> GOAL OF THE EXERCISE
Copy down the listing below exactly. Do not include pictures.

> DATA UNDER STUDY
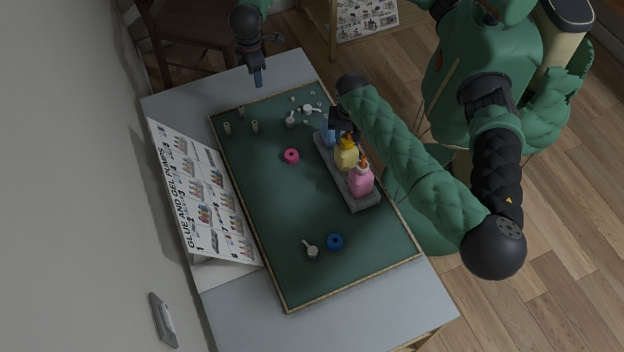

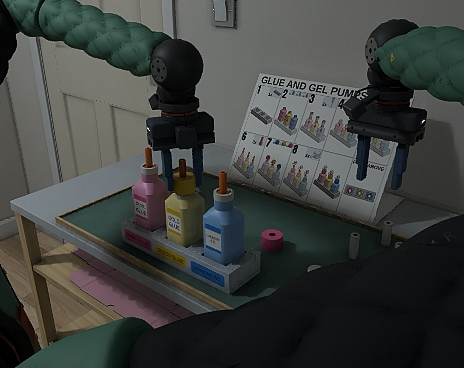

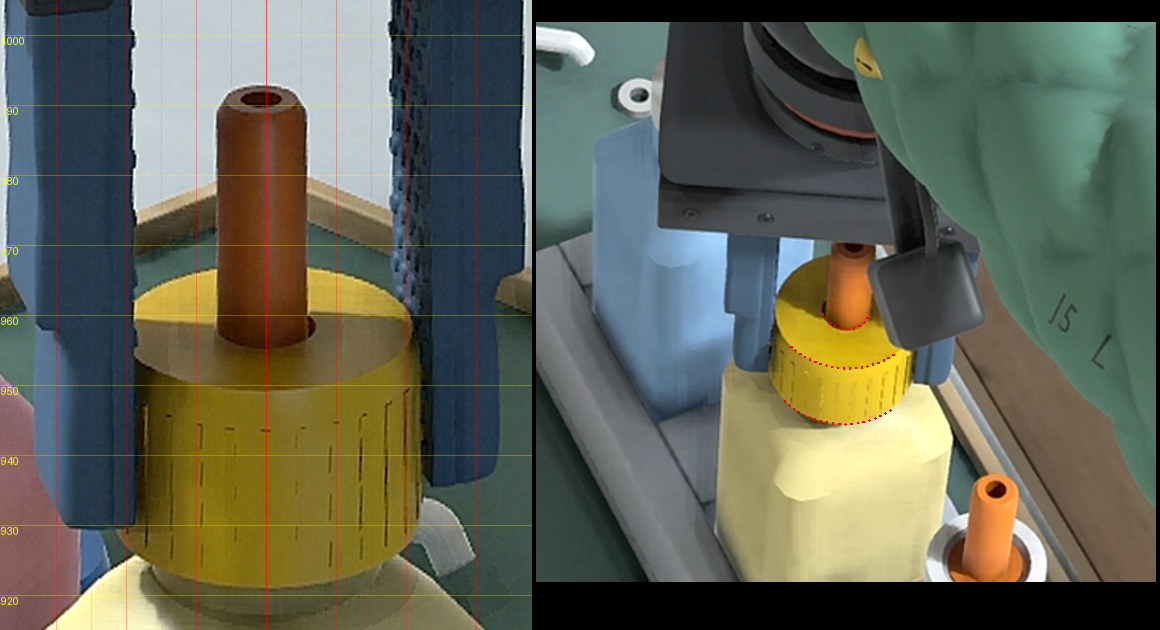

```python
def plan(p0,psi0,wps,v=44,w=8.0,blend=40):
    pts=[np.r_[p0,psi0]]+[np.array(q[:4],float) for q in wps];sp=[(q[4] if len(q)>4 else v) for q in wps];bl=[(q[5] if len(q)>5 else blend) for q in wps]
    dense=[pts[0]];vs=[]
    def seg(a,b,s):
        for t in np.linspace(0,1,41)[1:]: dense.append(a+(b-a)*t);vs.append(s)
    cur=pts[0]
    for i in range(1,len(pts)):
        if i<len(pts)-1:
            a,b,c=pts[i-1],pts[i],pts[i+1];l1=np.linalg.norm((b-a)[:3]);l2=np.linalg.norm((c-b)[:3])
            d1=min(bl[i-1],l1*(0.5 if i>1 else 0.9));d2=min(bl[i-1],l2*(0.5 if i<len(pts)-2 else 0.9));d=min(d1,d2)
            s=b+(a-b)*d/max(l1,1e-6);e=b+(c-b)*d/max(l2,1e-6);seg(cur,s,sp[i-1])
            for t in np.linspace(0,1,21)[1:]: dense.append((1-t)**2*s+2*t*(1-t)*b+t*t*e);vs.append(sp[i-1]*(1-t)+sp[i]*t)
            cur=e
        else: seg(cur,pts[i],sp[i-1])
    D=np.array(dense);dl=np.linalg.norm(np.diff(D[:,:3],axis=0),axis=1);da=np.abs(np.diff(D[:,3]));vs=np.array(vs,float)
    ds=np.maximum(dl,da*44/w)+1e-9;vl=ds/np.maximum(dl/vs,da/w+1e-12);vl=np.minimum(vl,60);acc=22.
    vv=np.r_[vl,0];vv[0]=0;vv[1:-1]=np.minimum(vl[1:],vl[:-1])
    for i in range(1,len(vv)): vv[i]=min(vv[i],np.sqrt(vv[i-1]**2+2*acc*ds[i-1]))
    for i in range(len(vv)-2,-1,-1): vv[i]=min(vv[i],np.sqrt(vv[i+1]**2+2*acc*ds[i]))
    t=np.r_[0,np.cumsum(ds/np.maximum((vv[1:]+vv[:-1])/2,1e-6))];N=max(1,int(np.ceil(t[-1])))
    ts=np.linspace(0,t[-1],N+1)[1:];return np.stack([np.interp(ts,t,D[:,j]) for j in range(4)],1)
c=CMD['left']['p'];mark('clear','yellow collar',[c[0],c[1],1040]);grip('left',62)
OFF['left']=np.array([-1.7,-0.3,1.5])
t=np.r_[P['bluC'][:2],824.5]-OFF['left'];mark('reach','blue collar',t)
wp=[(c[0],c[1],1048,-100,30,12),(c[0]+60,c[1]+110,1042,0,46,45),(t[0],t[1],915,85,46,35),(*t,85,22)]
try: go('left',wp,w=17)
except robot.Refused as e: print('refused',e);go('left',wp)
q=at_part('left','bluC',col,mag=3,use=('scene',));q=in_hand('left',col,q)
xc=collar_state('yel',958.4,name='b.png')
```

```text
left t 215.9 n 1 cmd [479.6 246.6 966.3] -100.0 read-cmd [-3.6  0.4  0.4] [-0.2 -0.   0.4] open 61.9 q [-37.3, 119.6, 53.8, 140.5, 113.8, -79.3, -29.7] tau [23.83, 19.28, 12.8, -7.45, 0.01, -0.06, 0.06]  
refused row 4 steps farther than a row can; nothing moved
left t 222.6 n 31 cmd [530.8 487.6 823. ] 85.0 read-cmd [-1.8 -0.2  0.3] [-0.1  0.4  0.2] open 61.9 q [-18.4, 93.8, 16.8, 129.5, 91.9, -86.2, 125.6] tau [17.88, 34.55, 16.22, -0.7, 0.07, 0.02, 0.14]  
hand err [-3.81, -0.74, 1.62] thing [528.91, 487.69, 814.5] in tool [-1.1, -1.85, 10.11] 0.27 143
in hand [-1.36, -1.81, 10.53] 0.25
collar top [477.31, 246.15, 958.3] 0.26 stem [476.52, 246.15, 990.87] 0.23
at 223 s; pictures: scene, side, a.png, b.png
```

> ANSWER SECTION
```python
def plan(p0,psi0,wps,v=44,w=8.0,blend=40):
    pts=[np.r_[p0,psi0]]+[np.array(q[:4],float) for q in wps];sp=[(q[4] if len(q)>4 else v) for q in wps];bl=[(q[5] if len(q)>5 else blend) for q in wps]
    dense=[pts[0]];vs=[]
    def seg(a,b,s):
        for t in np.linspace(0,1,41)[1:]: dense.append(a+(b-a)*t);vs.append(s)
    cur=pts[0]
    for i in range(1,len(pts)):
        if i<len(pts)-1:
            a,b,c=pts[i-1],pts[i],pts[i+1];l1=np.linalg.norm((b-a)[:3]);l2=np.linalg.norm((c-b)[:3])
            d1=min(bl[i-1],l1*(0.5 if i>1 else 0.9));d2=min(bl[i-1],l2*(0.5 if i<len(pts)-2 else 0.9));d=min(d1,d2)
            s=b+(a-b)*d/max(l1,1e-6);e=b+(c-b)*d/max(l2,1e-6);seg(cur,s,sp[i-1])
            for t in np.linspace(0,1,21)[1:]: dense.append((1-t)**2*s+2*t*(1-t)*b+t*t*e);vs.append(sp[i-1]*(1-t)+sp[i]*t)
            cur=e
        else: seg(cur,pts[i],sp[i-1])
    D=np.array(dense);dl=np.linalg.norm(np.diff(D[:,:3],axis=0),axis=1);da=np.abs(np.diff(D[:,3]));vs=np.array(vs,float)
    ds=np.maximum(dl,da*44/w)+1e-9;vl=ds/np.maximum(dl/vs,da/w+1e-12);vl=np.minimum(vl,60);acc=22.
    vv=np.r_[vl,0];vv[0]=0;vv[1:-1]=np.minimum(vl[1:],vl[:-1])
    for i in range(1,len(vv)): vv[i]=min(vv[i],np.sqrt(vv[i-1]**2+2*acc*ds[i-1]))
    for i in range(len(vv)-2,-1,-1): vv[i]=min(vv[i],np.sqrt(vv[i+1]**2+2*acc*ds[i]))
    t=np.r_[0,np.cumsum(ds/np.maximum((vv[1:]+vv[:-1])/2,1e-6))];N=max(1,int(np.ceil(t[-1])))
    ts=np.linspace(0,t[-1],N+1)[1:];return np.stack([np.interp(ts,t,D[:,j]) for j in range(4)],1)
c=CMD['left']['p'];mark('clear','yellow collar',[c[0],c[1],1040]);grip('left',62)
OFF['left']=np.array([-1.7,-0.3,1.5])
t=np.r_[P['bluC'][:2],824.5]-OFF['left'];mark('reach','blue collar',t)
wp=[(c[0],c[1],1048,-100,30,12),(c[0]+60,c[1]+110,1042,0,46,45),(t[0],t[1],915,85,46,35),(*t,85,22)]
try: go('left',wp,w=17)
except robot.Refused as e: print('refused',e);go('left',wp)
q=at_part('left','bluC',col,mag=3,use=('scene',));q=in_hand('left',col,q)
xc=collar_state('yel',958.4,name='b.png')
```

```text
left t 215.9 n 1 cmd [479.6 246.6 966.3] -100.0 read-cmd [-3.6  0.4  0.4] [-0.2 -0.   0.4] open 61.9 q [-37.3, 119.6, 53.8, 140.5, 113.8, -79.3, -29.7] tau [23.83, 19.28, 12.8, -7.45, 0.01, -0.06, 0.06]  
refused row 4 steps farther than a row can; nothing moved
left t 222.6 n 31 cmd [530.8 487.6 823. ] 85.0 read-cmd [-1.8 -0.2  0.3] [-0.1  0.4  0.2] open 61.9 q [-18.4, 93.8, 16.8, 129.5, 91.9, -86.2, 125.6] tau [17.88, 34.55, 16.22, -0.7, 0.07, 0.02, 0.14]  
hand err [-3.81, -0.74, 1.62] thing [528.91, 487.69, 814.5] in tool [-1.1, -1.85, 10.11] 0.27 143
in hand [-1.36, -1.81, 10.53] 0.25
collar top [477.31, 246.15, 958.3] 0.26 stem [476.52, 246.15, 990.87] 0.23
at 223 s; pictures: scene, side, a.png, b.png
```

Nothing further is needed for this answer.